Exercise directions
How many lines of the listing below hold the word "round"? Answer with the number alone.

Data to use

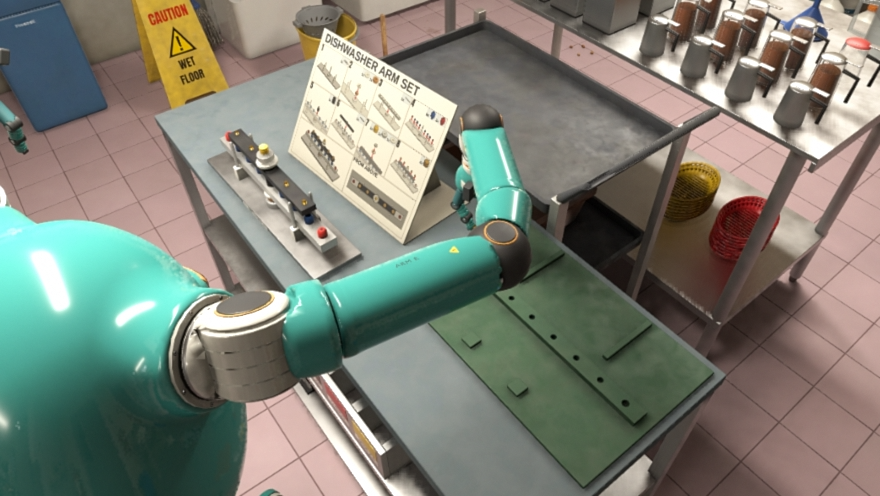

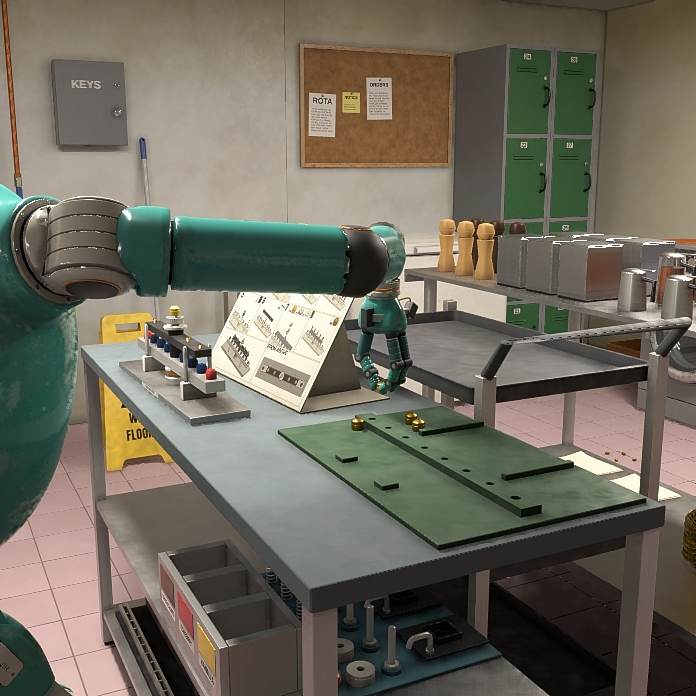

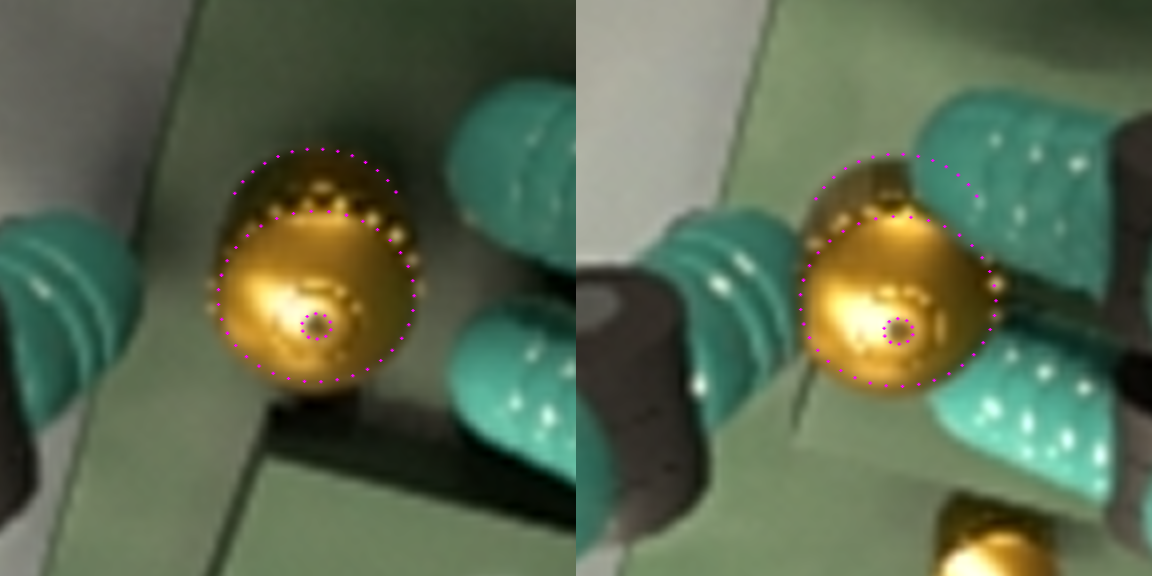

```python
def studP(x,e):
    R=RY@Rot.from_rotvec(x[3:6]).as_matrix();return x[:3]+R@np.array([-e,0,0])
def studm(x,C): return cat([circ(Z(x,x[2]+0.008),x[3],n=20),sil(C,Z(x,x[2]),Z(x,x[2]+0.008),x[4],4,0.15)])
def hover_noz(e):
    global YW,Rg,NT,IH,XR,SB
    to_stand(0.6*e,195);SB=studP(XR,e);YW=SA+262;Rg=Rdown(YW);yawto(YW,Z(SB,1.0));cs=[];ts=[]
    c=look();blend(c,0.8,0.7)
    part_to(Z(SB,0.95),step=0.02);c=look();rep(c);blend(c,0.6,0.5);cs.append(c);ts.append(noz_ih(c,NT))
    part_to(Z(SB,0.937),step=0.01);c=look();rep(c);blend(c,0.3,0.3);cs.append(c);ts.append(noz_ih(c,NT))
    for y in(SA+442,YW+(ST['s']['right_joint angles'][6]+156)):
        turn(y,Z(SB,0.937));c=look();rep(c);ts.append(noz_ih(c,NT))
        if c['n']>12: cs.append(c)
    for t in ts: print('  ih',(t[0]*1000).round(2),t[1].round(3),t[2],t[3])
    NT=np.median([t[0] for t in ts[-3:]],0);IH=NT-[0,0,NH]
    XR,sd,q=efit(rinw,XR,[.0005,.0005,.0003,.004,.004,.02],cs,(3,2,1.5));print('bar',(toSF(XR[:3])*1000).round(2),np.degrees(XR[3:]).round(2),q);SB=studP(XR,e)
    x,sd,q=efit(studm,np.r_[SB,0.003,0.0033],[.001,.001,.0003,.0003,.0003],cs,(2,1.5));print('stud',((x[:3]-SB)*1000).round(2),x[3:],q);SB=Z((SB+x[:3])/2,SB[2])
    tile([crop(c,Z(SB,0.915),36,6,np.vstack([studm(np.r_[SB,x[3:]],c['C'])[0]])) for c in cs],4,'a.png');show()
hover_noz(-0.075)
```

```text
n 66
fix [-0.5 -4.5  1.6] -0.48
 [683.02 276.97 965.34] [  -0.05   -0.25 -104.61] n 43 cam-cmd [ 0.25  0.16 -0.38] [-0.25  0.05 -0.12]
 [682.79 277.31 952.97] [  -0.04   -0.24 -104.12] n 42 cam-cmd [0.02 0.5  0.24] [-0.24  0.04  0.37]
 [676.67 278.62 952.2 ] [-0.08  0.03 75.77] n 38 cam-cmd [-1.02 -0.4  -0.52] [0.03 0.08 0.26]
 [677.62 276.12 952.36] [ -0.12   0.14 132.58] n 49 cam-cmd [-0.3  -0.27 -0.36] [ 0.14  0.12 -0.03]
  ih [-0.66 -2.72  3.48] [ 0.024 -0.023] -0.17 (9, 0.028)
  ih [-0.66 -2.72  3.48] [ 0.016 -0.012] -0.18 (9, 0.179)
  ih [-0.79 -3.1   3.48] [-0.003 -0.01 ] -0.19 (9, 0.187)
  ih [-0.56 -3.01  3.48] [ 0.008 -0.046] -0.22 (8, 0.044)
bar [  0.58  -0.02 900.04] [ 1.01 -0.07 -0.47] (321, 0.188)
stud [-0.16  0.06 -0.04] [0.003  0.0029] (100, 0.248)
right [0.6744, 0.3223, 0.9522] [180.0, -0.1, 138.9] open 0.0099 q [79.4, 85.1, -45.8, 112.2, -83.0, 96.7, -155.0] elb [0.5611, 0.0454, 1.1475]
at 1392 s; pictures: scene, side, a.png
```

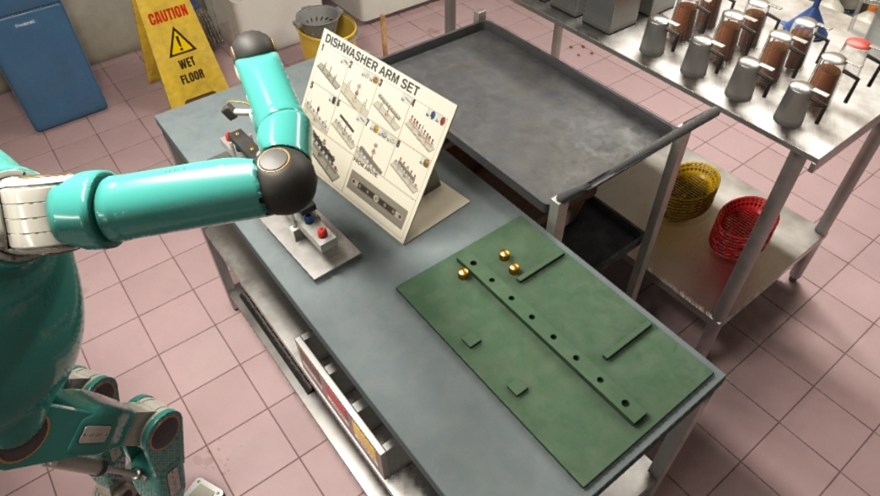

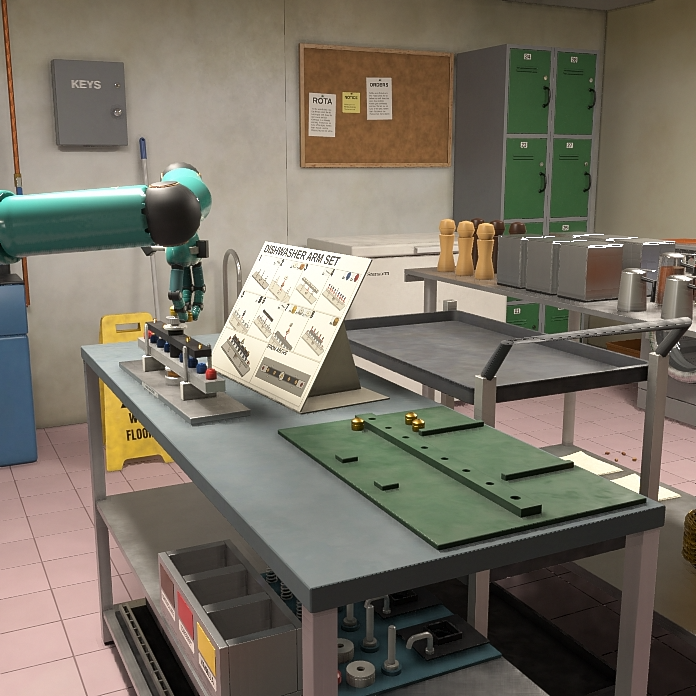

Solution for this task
3